Menurut dia, pegunungan Meratus yang memiliki keanekaragaman jenis flora dan fauna perlu dijaga kelestariannya. Sedangkan untuk menjaga kawasan itu, perlu payung hukum yang kuat agar tidak terjadi perusakan kawasan tersebut.
"Saat ini kawasan Pegunungan Meratus merupakan kawasan hutan lindung sesuai dengan Keputusan Menteri Kehutanan Nomor 2828/KPTS-II/2002," katanya.
Menurut dia, untuk menjaga kelestarian hutan Pegunungan Meratus dari kerusakan, perlu dilakukan upaya konservasi, yang bisa melalui beberapa cara, seperti peningkatan status kawasan tersebut menjadi taman nasional, cagar alam, suaka margasatwa, atau cagar biospher.
Pemerintah daerah, khususnya Pemkab Hulu Sungai Tengah (HST) terus berupaya agar kawasan Pegunungan Meratus berstatus taman nasional.
Asisten Bidang Ekonomi dan Pembangunan Sekda HST M Hasby MT mengatakan, Pegunungan Meratus membentang di beberapa kabupaten di Kalsel, seperti Kabupaten Banjar, Tapin, Hulu Sungai Selatan (HSS), Hulu Sungai Tengah, Balangan, Tanah Laut, Tanah Bumbu dan Kotabaru.
Khusus wilayah HST, tidak diperbolehkan ada aktivitas pertambangan di kawasan Pegunungan Meratus.
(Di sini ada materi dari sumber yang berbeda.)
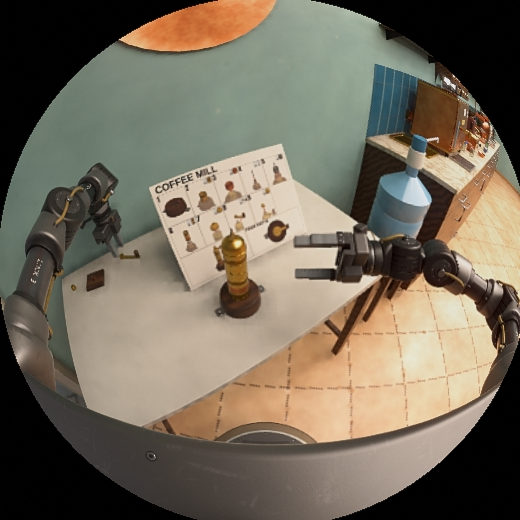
Ini merupakan komitmen tegas yang harus dijalankan," katanya saat menjadi narasumber pada diskusi lingkungan Save Meratus: Selamatkan Hutan Kalsel yang Tersisa yang digelar Komunitas Jurnalis Pena Hijau di Hotel Victoria.
Walau tidak ada aktivitas pertambangan di HST, beber Hasby, APBD HST lebih tinggi dibanding kabupaten lainnya di kawasan Hulu Sungai.
PLT Kepala Balai Konservasi Sumber Daya Alam (BKSDA) Kalsel Lukito Andi mengungkapkan, Pegunungan Meratus direkomendasikan sebagai fungsi taman nasional dengan luas sekitar 18.350 hektare dari Gunung Sipapan di utara hingga Gunung Haunghaung dan Gunung Mapagang di selatan sepanjang sekitar 25 km.
Hal ini, lanjut dia, didukung rekomendasi Bupati Kotabaru Nomor 500/2153/Eko tertanggal 25 Oktober 1997, Bupati HSS Nomor 522/01992/Eko tertanggal 5 November 1997, Bupati HST Nomor 522/116/Eko tertanggal 5 November 1997, serta rekomendasi Gubernur Kalsel Nomor 522/00658/Eko tertanggal 14 Maret 1998.
"Pegunungan Meratus memiliki fungsi hidrologis penting bagi Daerah Aliran Sungai (DAS) di bawahnya, yakni Sungai Batangalai, Sungai Barabai dan Sungai Amandit mengalir ke arah barat menuju Sungai Barito," katanya.
Sedangkan Sungai Aing Bantai, Sungai Juhu dam Sungai Haraan mengalir ke arah timur menuju Sungai Sampanahan dan bermuara di Teluk Pamukan di Selat Makassar.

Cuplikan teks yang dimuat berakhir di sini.